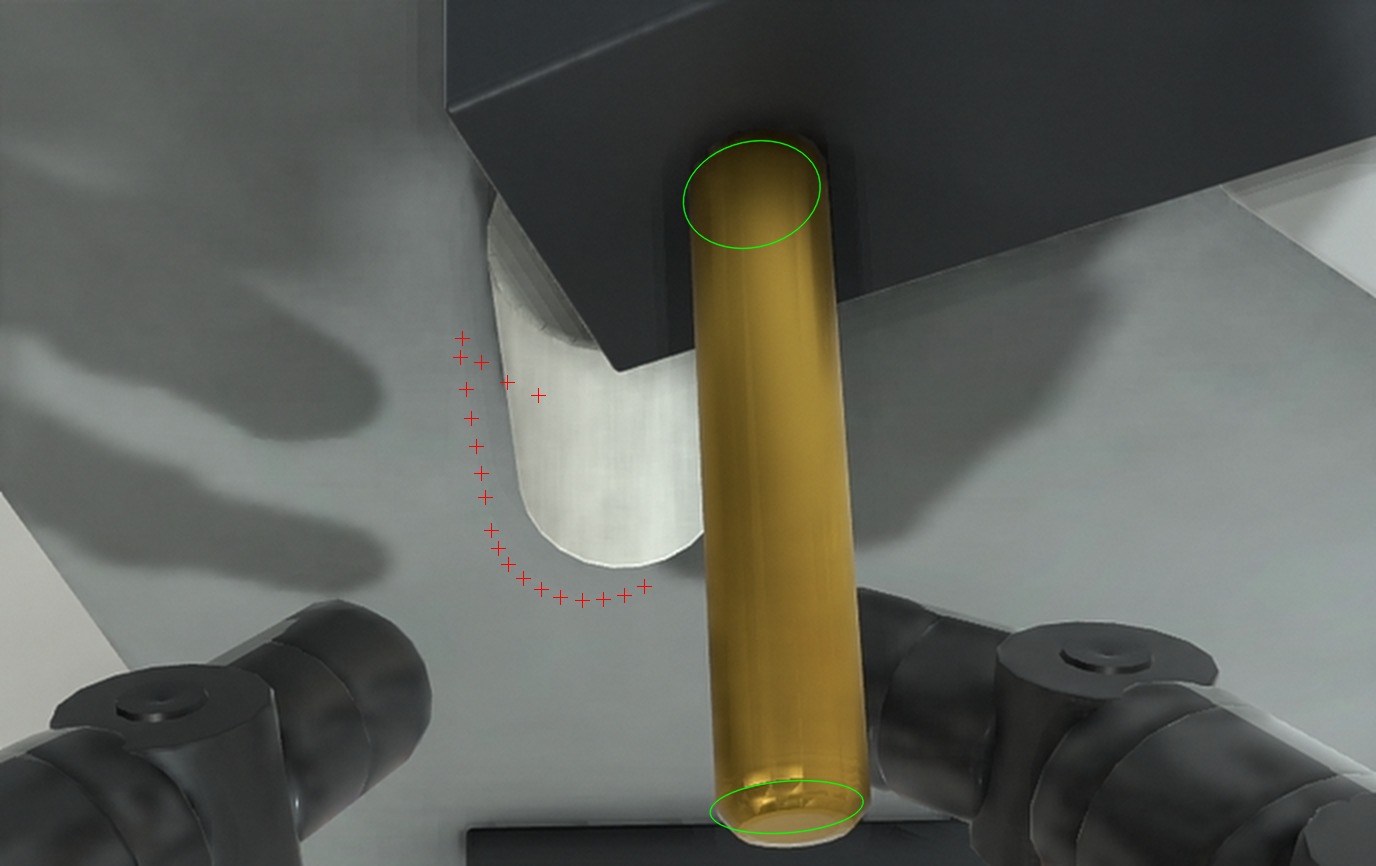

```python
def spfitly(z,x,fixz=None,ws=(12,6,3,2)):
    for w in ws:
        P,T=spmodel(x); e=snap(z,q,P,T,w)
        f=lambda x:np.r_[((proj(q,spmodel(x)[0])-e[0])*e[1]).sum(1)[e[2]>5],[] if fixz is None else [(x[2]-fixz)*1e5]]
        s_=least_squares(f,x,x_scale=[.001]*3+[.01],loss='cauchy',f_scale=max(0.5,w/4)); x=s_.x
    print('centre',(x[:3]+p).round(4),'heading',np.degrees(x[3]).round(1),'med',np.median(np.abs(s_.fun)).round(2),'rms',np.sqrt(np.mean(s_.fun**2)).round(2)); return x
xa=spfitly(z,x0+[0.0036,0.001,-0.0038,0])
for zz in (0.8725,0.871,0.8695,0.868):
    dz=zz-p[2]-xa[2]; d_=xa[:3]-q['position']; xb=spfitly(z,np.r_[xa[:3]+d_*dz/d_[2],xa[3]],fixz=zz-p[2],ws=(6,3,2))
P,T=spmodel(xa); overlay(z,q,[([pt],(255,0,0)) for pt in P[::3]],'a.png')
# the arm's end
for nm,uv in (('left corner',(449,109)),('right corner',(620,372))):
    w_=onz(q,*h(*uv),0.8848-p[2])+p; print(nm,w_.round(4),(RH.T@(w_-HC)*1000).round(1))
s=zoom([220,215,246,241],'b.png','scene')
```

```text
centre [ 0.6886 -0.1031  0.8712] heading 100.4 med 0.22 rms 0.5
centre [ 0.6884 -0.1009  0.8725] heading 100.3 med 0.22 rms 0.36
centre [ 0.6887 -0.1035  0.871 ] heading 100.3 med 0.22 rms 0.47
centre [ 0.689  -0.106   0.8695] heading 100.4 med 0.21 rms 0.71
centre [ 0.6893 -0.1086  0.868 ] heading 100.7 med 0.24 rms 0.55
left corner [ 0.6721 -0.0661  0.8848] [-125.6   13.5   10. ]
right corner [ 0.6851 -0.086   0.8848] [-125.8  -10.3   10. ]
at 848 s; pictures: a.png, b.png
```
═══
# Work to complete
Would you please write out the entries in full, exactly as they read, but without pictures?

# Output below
```python
def spfitly(z,x,fixz=None,ws=(12,6,3,2)):
    for w in ws:
        P,T=spmodel(x); e=snap(z,q,P,T,w)
        f=lambda x:np.r_[((proj(q,spmodel(x)[0])-e[0])*e[1]).sum(1)[e[2]>5],[] if fixz is None else [(x[2]-fixz)*1e5]]
        s_=least_squares(f,x,x_scale=[.001]*3+[.01],loss='cauchy',f_scale=max(0.5,w/4)); x=s_.x
    print('centre',(x[:3]+p).round(4),'heading',np.degrees(x[3]).round(1),'med',np.median(np.abs(s_.fun)).round(2),'rms',np.sqrt(np.mean(s_.fun**2)).round(2)); return x
xa=spfitly(z,x0+[0.0036,0.001,-0.0038,0])
for zz in (0.8725,0.871,0.8695,0.868):
    dz=zz-p[2]-xa[2]; d_=xa[:3]-q['position']; xb=spfitly(z,np.r_[xa[:3]+d_*dz/d_[2],xa[3]],fixz=zz-p[2],ws=(6,3,2))
P,T=spmodel(xa); overlay(z,q,[([pt],(255,0,0)) for pt in P[::3]],'a.png')
# the arm's end
for nm,uv in (('left corner',(449,109)),('right corner',(620,372))):
    w_=onz(q,*h(*uv),0.8848-p[2])+p; print(nm,w_.round(4),(RH.T@(w_-HC)*1000).round(1))
s=zoom([220,215,246,241],'b.png','scene')
```

```text
centre [ 0.6886 -0.1031  0.8712] heading 100.4 med 0.22 rms 0.5
centre [ 0.6884 -0.1009  0.8725] heading 100.3 med 0.22 rms 0.36
centre [ 0.6887 -0.1035  0.871 ] heading 100.3 med 0.22 rms 0.47
centre [ 0.689  -0.106   0.8695] heading 100.4 med 0.21 rms 0.71
centre [ 0.6893 -0.1086  0.868 ] heading 100.7 med 0.24 rms 0.55
left corner [ 0.6721 -0.0661  0.8848] [-125.6   13.5   10. ]
right corner [ 0.6851 -0.086   0.8848] [-125.8  -10.3   10. ]
at 848 s; pictures: a.png, b.png
```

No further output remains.